Les « Quatre modernisations ». La priorité est l’agriculture : la propriété privée et la révolution verte permettent l’autosuffisance alimentaire. L’industrie prend le relais : les entreprises d’État sont privatisées et recherche le profit. L’accent est aussi mis sur la science et la technologie. La défense nationale est un objectif plus discret pour ne pas effrayer les investisseurs étrangers attirés par les Zones Économiques Spéciales littorales qui permettent à la Chine de devenir « l’atelier du monde »..

2. La crispation politique 1985-2001
Le choix de la répression politique : Toute revendication d’une cinquième modernisation vers la démocratie échoue comme le montre les révoltes étudiantes, les deux printemps de Pékin en 1979 et surtout 1989 où dans la nuit du 3 au 4 juin 1989, les chars entrent sur la place Tian’anmen et font probablement plusieurs milliers de victimes.
=> L’isolement sur la scène internationale : Après le massacre de Tienanmen, la Chine subit un embargo occidental sur les ventes d’armes, la baisse des investissements étrangers et du tourisme. Elle fait profil bas mais reste intransigeante sur 2 principes : la non-ingérence dans ses affaires intérieures et sa souveraineté sur Taiwan..

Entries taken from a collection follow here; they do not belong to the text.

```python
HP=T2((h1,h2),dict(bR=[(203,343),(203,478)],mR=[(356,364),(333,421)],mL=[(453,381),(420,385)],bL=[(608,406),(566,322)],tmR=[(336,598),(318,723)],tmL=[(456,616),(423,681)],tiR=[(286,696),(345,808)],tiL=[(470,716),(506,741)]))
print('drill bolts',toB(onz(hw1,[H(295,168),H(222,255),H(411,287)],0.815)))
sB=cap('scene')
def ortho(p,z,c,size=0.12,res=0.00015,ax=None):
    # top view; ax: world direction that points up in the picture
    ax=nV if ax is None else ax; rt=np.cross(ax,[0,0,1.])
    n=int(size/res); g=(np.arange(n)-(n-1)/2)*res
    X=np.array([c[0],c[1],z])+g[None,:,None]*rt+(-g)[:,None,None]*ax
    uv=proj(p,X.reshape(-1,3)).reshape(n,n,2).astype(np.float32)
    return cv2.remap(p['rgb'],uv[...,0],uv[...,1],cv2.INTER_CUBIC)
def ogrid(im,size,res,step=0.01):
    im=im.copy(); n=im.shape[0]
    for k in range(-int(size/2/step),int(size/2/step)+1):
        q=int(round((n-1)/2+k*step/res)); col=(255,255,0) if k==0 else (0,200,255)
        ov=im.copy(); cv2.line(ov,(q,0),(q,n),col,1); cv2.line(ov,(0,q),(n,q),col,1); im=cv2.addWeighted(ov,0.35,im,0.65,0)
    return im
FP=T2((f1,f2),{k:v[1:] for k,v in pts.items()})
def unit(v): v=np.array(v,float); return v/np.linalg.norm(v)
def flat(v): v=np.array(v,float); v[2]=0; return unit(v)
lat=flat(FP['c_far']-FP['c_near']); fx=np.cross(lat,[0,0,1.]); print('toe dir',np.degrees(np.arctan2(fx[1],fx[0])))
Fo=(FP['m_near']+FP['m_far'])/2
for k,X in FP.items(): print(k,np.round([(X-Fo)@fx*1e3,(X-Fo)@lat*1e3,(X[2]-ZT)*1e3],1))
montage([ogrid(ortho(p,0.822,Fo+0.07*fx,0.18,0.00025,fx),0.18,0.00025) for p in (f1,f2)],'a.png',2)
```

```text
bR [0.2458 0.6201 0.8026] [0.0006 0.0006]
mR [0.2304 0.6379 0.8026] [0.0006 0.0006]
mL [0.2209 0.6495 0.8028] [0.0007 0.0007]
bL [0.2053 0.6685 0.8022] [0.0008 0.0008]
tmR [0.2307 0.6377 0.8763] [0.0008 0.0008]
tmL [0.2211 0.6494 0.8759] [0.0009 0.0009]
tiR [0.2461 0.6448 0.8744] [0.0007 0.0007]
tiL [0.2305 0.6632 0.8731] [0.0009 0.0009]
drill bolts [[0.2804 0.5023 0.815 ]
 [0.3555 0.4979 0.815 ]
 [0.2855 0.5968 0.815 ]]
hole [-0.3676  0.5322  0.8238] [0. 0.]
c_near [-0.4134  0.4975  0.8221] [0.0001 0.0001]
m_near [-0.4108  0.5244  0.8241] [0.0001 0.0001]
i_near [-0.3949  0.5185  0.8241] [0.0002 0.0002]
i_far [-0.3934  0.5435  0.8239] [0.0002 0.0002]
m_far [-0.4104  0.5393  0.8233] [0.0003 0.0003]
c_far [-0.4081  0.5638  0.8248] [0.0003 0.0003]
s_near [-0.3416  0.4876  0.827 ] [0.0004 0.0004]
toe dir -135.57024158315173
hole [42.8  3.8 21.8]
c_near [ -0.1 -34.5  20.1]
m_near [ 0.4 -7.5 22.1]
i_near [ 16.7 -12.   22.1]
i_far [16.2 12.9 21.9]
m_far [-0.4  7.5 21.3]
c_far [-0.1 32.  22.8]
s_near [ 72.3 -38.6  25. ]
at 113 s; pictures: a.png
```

3. Les nouvelles ambitions chinoises depuis 2001
Une puissance émergente. Le miracle économique continue. La Chine intègre l’OMC en 2001 et l’industrie passe à l'innovation (Taïkonaute en 2003, Lenovo 1er prod. de PC devant HP en 2013). Elle devient la 2e puissance économique en 2010 et la 1ère puissance commerciale en 2013 et sa puissance financière s’affirme (1er créancier des É-U et 1er investisseur en Afrique). Mais son niveau de vie reste faible car les inégalités socio-spatiales sont fortes.
Une puissance qui reste incomplète. La Chine cherche à améliorer son image (soft power) en créant les instituts Confucius en 2004 ou en accueillant les J.O. de 2008 à Beijing mais elle reste ternie par son autoritarisme (censure du web ou répression au Tibet). Ses dépenses militaires (hard power) augmentent mais son retard technologique limité sa capacité de projection malgré le « collier de perle » ses bases régionales => une puissance régionale incontournable soucieuse de réintégrer ses frontières les + larges (récupère Hong Kong en 1997, Macao en 1999 et guette Taiwan).

Conclusion
Bilan : La Chine a connu une évolution originale qui utilise le(s) communisme(s) tempéré par le socialisme de marché pour passer d’une situation de sous-développement économique et de mise sous tutelle politique à une position économique et politique de premier plan.
Ouverture : Une puissance qui reste inquiétante : soupçonnée de vouloir bâtir un duopole avec les États-Unis, voire de préparer son hégémonie.